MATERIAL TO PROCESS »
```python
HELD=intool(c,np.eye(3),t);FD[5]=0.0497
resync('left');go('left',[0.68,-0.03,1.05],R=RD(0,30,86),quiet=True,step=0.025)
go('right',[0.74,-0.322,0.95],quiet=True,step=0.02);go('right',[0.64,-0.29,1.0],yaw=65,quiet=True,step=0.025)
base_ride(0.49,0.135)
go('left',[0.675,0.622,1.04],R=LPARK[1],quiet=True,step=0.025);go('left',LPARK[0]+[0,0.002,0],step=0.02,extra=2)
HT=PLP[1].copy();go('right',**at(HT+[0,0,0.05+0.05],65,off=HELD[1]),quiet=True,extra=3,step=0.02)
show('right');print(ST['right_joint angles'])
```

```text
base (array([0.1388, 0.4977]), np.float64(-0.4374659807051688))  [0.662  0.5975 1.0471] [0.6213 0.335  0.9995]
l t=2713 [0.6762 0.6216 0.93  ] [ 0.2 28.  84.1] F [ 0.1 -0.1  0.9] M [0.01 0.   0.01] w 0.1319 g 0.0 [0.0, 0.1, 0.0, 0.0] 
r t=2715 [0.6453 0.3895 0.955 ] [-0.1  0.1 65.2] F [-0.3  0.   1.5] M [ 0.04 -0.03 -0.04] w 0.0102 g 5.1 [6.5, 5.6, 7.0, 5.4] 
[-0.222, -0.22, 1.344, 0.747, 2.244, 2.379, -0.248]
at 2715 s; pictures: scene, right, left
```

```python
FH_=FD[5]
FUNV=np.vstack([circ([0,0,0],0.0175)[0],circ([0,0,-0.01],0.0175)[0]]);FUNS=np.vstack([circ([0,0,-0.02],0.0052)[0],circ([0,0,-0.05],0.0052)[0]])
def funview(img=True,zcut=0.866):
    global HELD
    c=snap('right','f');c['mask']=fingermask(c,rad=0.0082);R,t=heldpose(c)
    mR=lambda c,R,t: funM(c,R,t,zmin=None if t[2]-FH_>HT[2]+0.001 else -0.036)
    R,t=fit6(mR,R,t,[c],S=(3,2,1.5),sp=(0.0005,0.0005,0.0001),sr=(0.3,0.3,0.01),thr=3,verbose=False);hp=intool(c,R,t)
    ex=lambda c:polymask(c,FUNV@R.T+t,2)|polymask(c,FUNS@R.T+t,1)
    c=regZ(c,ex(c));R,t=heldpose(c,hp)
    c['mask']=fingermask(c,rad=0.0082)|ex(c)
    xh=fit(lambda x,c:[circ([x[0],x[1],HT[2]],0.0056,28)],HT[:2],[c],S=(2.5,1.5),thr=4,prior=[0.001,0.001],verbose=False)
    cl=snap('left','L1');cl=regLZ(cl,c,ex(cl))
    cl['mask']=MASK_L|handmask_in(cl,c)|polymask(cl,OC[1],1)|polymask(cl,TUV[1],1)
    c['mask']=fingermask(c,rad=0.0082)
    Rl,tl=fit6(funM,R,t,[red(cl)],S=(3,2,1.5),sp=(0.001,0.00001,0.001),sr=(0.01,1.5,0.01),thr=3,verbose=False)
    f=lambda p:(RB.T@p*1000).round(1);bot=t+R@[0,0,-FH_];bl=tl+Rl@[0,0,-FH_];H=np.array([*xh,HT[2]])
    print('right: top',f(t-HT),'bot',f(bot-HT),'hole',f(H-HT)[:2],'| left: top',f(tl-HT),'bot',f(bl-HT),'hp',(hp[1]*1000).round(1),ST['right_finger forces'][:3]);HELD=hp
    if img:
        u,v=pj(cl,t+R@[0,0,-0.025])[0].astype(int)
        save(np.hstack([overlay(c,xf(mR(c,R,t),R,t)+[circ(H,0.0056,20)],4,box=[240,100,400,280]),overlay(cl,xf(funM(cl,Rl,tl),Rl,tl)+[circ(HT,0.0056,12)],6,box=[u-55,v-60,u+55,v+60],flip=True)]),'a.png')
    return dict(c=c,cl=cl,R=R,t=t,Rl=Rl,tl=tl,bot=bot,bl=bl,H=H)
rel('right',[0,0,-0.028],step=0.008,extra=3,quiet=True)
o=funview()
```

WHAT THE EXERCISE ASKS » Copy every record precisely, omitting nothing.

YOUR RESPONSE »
```python
HELD=intool(c,np.eye(3),t);FD[5]=0.0497
resync('left');go('left',[0.68,-0.03,1.05],R=RD(0,30,86),quiet=True,step=0.025)
go('right',[0.74,-0.322,0.95],quiet=True,step=0.02);go('right',[0.64,-0.29,1.0],yaw=65,quiet=True,step=0.025)
base_ride(0.49,0.135)
go('left',[0.675,0.622,1.04],R=LPARK[1],quiet=True,step=0.025);go('left',LPARK[0]+[0,0.002,0],step=0.02,extra=2)
HT=PLP[1].copy();go('right',**at(HT+[0,0,0.05+0.05],65,off=HELD[1]),quiet=True,extra=3,step=0.02)
show('right');print(ST['right_joint angles'])
```

```text
base (array([0.1388, 0.4977]), np.float64(-0.4374659807051688))  [0.662  0.5975 1.0471] [0.6213 0.335  0.9995]
l t=2713 [0.6762 0.6216 0.93  ] [ 0.2 28.  84.1] F [ 0.1 -0.1  0.9] M [0.01 0.   0.01] w 0.1319 g 0.0 [0.0, 0.1, 0.0, 0.0] 
r t=2715 [0.6453 0.3895 0.955 ] [-0.1  0.1 65.2] F [-0.3  0.   1.5] M [ 0.04 -0.03 -0.04] w 0.0102 g 5.1 [6.5, 5.6, 7.0, 5.4] 
[-0.222, -0.22, 1.344, 0.747, 2.244, 2.379, -0.248]
at 2715 s; pictures: scene, right, left
```

```python
FH_=FD[5]
FUNV=np.vstack([circ([0,0,0],0.0175)[0],circ([0,0,-0.01],0.0175)[0]]);FUNS=np.vstack([circ([0,0,-0.02],0.0052)[0],circ([0,0,-0.05],0.0052)[0]])
def funview(img=True,zcut=0.866):
    global HELD
    c=snap('right','f');c['mask']=fingermask(c,rad=0.0082);R,t=heldpose(c)
    mR=lambda c,R,t: funM(c,R,t,zmin=None if t[2]-FH_>HT[2]+0.001 else -0.036)
    R,t=fit6(mR,R,t,[c],S=(3,2,1.5),sp=(0.0005,0.0005,0.0001),sr=(0.3,0.3,0.01),thr=3,verbose=False);hp=intool(c,R,t)
    ex=lambda c:polymask(c,FUNV@R.T+t,2)|polymask(c,FUNS@R.T+t,1)
    c=regZ(c,ex(c));R,t=heldpose(c,hp)
    c['mask']=fingermask(c,rad=0.0082)|ex(c)
    xh=fit(lambda x,c:[circ([x[0],x[1],HT[2]],0.0056,28)],HT[:2],[c],S=(2.5,1.5),thr=4,prior=[0.001,0.001],verbose=False)
    cl=snap('left','L1');cl=regLZ(cl,c,ex(cl))
    cl['mask']=MASK_L|handmask_in(cl,c)|polymask(cl,OC[1],1)|polymask(cl,TUV[1],1)
    c['mask']=fingermask(c,rad=0.0082)
    Rl,tl=fit6(funM,R,t,[red(cl)],S=(3,2,1.5),sp=(0.001,0.00001,0.001),sr=(0.01,1.5,0.01),thr=3,verbose=False)
    f=lambda p:(RB.T@p*1000).round(1);bot=t+R@[0,0,-FH_];bl=tl+Rl@[0,0,-FH_];H=np.array([*xh,HT[2]])
    print('right: top',f(t-HT),'bot',f(bot-HT),'hole',f(H-HT)[:2],'| left: top',f(tl-HT),'bot',f(bl-HT),'hp',(hp[1]*1000).round(1),ST['right_finger forces'][:3]);HELD=hp
    if img:
        u,v=pj(cl,t+R@[0,0,-0.025])[0].astype(int)
        save(np.hstack([overlay(c,xf(mR(c,R,t),R,t)+[circ(H,0.0056,20)],4,box=[240,100,400,280]),overlay(cl,xf(funM(cl,Rl,tl),Rl,tl)+[circ(HT,0.0056,12)],6,box=[u-55,v-60,u+55,v+60],flip=True)]),'a.png')
    return dict(c=c,cl=cl,R=R,t=t,Rl=Rl,tl=tl,bot=bot,bl=bl,H=H)
rel('right',[0,0,-0.028],step=0.008,extra=3,quiet=True)
o=funview()
```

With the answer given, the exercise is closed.